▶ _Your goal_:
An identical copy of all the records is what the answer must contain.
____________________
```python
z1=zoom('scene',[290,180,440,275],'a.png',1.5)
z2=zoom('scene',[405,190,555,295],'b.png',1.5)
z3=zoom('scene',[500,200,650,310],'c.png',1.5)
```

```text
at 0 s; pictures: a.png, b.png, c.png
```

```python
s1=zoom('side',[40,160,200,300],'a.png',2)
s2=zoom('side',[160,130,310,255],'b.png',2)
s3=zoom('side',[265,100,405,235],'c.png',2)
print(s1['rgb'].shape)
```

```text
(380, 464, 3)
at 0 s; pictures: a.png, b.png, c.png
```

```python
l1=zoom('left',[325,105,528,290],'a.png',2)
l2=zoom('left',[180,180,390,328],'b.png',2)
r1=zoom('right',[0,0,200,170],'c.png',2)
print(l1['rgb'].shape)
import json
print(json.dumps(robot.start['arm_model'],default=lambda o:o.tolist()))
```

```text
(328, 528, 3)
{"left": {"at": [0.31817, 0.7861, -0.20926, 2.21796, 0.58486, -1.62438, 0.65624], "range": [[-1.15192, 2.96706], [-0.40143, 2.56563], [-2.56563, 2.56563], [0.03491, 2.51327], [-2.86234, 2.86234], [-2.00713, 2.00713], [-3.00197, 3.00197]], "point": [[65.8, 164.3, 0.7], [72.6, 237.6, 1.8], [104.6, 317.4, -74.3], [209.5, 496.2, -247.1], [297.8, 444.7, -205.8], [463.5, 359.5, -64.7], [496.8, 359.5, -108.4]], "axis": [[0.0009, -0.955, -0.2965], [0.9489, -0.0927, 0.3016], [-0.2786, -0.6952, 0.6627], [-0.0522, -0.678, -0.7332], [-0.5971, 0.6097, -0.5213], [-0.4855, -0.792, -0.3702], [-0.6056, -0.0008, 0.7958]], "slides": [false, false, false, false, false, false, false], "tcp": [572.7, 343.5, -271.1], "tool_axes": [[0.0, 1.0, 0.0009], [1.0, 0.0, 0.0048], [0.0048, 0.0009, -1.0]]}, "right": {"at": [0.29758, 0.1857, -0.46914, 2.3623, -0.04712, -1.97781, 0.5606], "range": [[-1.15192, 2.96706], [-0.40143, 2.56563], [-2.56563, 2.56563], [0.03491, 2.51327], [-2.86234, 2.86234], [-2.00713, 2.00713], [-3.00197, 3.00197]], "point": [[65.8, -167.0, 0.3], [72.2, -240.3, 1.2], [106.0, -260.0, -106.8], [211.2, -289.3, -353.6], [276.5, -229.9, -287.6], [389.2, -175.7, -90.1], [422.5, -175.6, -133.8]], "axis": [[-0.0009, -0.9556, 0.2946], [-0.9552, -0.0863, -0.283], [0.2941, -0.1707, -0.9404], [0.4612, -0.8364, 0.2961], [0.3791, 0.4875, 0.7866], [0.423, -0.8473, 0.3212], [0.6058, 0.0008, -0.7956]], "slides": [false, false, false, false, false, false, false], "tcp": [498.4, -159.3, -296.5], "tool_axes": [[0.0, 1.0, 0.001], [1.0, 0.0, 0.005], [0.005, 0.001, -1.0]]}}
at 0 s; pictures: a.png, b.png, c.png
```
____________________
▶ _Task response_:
```python
z1=zoom('scene',[290,180,440,275],'a.png',1.5)
z2=zoom('scene',[405,190,555,295],'b.png',1.5)
z3=zoom('scene',[500,200,650,310],'c.png',1.5)
```

```text
at 0 s; pictures: a.png, b.png, c.png
```

```python
s1=zoom('side',[40,160,200,300],'a.png',2)
s2=zoom('side',[160,130,310,255],'b.png',2)
s3=zoom('side',[265,100,405,235],'c.png',2)
print(s1['rgb'].shape)
```

```text
(380, 464, 3)
at 0 s; pictures: a.png, b.png, c.png
```

```python
l1=zoom('left',[325,105,528,290],'a.png',2)
l2=zoom('left',[180,180,390,328],'b.png',2)
r1=zoom('right',[0,0,200,170],'c.png',2)
print(l1['rgb'].shape)
import json
print(json.dumps(robot.start['arm_model'],default=lambda o:o.tolist()))
```

```text
(328, 528, 3)
{"left": {"at": [0.31817, 0.7861, -0.20926, 2.21796, 0.58486, -1.62438, 0.65624], "range": [[-1.15192, 2.96706], [-0.40143, 2.56563], [-2.56563, 2.56563], [0.03491, 2.51327], [-2.86234, 2.86234], [-2.00713, 2.00713], [-3.00197, 3.00197]], "point": [[65.8, 164.3, 0.7], [72.6, 237.6, 1.8], [104.6, 317.4, -74.3], [209.5, 496.2, -247.1], [297.8, 444.7, -205.8], [463.5, 359.5, -64.7], [496.8, 359.5, -108.4]], "axis": [[0.0009, -0.955, -0.2965], [0.9489, -0.0927, 0.3016], [-0.2786, -0.6952, 0.6627], [-0.0522, -0.678, -0.7332], [-0.5971, 0.6097, -0.5213], [-0.4855, -0.792, -0.3702], [-0.6056, -0.0008, 0.7958]], "slides": [false, false, false, false, false, false, false], "tcp": [572.7, 343.5, -271.1], "tool_axes": [[0.0, 1.0, 0.0009], [1.0, 0.0, 0.0048], [0.0048, 0.0009, -1.0]]}, "right": {"at": [0.29758, 0.1857, -0.46914, 2.3623, -0.04712, -1.97781, 0.5606], "range": [[-1.15192, 2.96706], [-0.40143, 2.56563], [-2.56563, 2.56563], [0.03491, 2.51327], [-2.86234, 2.86234], [-2.00713, 2.00713], [-3.00197, 3.00197]], "point": [[65.8, -167.0, 0.3], [72.2, -240.3, 1.2], [106.0, -260.0, -106.8], [211.2, -289.3, -353.6], [276.5, -229.9, -287.6], [389.2, -175.7, -90.1], [422.5, -175.6, -133.8]], "axis": [[-0.0009, -0.9556, 0.2946], [-0.9552, -0.0863, -0.283], [0.2941, -0.1707, -0.9404], [0.4612, -0.8364, 0.2961], [0.3791, 0.4875, 0.7866], [0.423, -0.8473, 0.3212], [0.6058, 0.0008, -0.7956]], "slides": [false, false, false, false, false, false, false], "tcp": [498.4, -159.3, -296.5], "tool_axes": [[0.0, 1.0, 0.001], [1.0, 0.0, 0.005], [0.005, 0.001, -1.0]]}}
at 0 s; pictures: a.png, b.png, c.png
```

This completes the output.